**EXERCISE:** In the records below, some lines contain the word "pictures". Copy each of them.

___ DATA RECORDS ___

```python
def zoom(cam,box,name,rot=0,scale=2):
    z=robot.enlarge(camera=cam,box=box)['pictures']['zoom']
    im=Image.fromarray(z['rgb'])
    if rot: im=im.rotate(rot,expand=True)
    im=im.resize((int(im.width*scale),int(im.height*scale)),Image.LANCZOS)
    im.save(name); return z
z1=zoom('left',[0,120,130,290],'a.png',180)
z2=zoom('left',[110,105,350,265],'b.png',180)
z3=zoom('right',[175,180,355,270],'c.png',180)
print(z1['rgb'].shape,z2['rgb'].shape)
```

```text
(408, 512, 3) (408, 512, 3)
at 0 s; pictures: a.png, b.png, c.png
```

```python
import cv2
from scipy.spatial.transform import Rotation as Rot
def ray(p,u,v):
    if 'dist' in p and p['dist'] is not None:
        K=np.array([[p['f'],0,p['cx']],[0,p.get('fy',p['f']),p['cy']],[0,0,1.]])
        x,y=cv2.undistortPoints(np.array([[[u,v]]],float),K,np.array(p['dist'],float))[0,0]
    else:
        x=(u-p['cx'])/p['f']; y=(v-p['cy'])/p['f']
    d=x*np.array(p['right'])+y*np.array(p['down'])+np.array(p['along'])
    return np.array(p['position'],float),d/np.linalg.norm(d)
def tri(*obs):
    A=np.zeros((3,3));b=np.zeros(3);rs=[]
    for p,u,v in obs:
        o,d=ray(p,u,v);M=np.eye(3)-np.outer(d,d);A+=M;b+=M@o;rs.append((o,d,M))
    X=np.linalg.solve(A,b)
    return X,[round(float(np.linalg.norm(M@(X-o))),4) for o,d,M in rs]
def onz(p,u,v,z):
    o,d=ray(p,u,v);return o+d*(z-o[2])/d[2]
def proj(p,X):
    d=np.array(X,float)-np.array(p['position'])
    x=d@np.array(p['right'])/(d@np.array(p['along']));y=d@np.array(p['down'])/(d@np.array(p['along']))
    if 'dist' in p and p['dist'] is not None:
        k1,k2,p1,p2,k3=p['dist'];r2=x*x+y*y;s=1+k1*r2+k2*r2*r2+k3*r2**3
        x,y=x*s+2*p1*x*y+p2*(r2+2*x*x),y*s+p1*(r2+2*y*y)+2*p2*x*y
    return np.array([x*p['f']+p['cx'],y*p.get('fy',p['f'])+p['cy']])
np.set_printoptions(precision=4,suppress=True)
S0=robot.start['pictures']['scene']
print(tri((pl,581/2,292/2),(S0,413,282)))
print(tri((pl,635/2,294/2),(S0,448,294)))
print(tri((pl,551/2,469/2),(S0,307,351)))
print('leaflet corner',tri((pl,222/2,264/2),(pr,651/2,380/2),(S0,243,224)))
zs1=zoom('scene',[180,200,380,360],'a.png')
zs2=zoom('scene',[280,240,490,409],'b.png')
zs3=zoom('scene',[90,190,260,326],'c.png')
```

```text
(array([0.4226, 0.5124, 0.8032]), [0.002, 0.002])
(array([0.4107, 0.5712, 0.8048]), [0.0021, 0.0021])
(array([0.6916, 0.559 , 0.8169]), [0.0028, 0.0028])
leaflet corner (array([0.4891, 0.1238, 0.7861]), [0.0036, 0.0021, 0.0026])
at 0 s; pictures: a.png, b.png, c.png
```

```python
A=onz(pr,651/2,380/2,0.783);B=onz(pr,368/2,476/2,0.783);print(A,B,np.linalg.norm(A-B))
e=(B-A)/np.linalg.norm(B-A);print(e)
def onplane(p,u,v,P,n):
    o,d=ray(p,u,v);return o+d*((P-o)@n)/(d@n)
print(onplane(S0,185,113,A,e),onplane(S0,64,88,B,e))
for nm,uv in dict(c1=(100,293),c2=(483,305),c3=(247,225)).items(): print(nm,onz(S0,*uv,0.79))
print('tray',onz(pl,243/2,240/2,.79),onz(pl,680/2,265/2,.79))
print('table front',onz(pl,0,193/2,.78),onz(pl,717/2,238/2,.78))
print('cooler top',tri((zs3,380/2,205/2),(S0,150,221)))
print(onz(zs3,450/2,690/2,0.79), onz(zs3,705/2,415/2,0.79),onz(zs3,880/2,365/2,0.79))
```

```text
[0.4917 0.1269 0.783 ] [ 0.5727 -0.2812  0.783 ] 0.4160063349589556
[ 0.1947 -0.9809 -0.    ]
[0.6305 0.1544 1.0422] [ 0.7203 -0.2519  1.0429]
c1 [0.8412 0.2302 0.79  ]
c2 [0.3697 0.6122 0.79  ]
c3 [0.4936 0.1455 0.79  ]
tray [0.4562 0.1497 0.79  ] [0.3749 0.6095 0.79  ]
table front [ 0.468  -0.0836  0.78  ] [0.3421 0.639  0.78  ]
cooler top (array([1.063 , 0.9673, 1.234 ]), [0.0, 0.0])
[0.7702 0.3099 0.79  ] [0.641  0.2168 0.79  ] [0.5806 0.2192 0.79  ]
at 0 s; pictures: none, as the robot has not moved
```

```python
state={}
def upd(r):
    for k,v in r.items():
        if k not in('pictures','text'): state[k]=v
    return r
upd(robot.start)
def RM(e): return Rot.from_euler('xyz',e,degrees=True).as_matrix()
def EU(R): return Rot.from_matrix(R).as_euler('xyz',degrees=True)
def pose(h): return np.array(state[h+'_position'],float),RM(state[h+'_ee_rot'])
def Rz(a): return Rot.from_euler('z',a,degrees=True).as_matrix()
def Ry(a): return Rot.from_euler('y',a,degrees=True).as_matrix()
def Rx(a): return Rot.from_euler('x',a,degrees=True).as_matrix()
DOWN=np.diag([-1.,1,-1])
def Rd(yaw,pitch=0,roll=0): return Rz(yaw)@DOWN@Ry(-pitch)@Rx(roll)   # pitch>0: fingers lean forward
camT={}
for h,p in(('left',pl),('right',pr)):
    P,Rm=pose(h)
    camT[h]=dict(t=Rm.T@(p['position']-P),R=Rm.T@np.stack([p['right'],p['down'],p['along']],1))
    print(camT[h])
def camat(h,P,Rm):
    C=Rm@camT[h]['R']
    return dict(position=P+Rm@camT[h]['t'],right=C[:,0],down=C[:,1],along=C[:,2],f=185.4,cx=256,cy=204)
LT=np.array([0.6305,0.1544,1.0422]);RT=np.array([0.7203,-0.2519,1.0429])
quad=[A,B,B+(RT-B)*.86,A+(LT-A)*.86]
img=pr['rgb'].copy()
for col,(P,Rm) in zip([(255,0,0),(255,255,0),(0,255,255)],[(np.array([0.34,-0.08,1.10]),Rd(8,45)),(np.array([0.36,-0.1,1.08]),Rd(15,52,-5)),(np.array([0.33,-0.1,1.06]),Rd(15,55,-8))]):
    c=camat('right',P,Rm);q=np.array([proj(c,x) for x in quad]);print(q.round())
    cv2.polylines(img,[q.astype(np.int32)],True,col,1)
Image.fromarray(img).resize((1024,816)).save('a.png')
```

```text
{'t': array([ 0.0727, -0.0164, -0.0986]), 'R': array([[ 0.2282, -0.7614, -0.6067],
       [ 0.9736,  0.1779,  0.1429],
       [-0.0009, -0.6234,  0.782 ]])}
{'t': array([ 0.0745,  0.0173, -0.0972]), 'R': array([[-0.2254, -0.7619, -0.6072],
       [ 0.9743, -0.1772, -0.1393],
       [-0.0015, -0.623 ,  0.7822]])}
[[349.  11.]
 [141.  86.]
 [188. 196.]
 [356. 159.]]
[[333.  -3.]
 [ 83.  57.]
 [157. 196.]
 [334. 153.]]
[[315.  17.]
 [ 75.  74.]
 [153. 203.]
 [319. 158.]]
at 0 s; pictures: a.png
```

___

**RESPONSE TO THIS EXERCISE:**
    z=robot.enlarge(camera=cam,box=box)['pictures']['zoom']
at 0 s; pictures: a.png, b.png, c.png
S0=robot.start['pictures']['scene']
at 0 s; pictures: a.png, b.png, c.png
at 0 s; pictures: none, as the robot has not moved
        if k not in('pictures','text'): state[k]=v
at 0 s; pictures: a.png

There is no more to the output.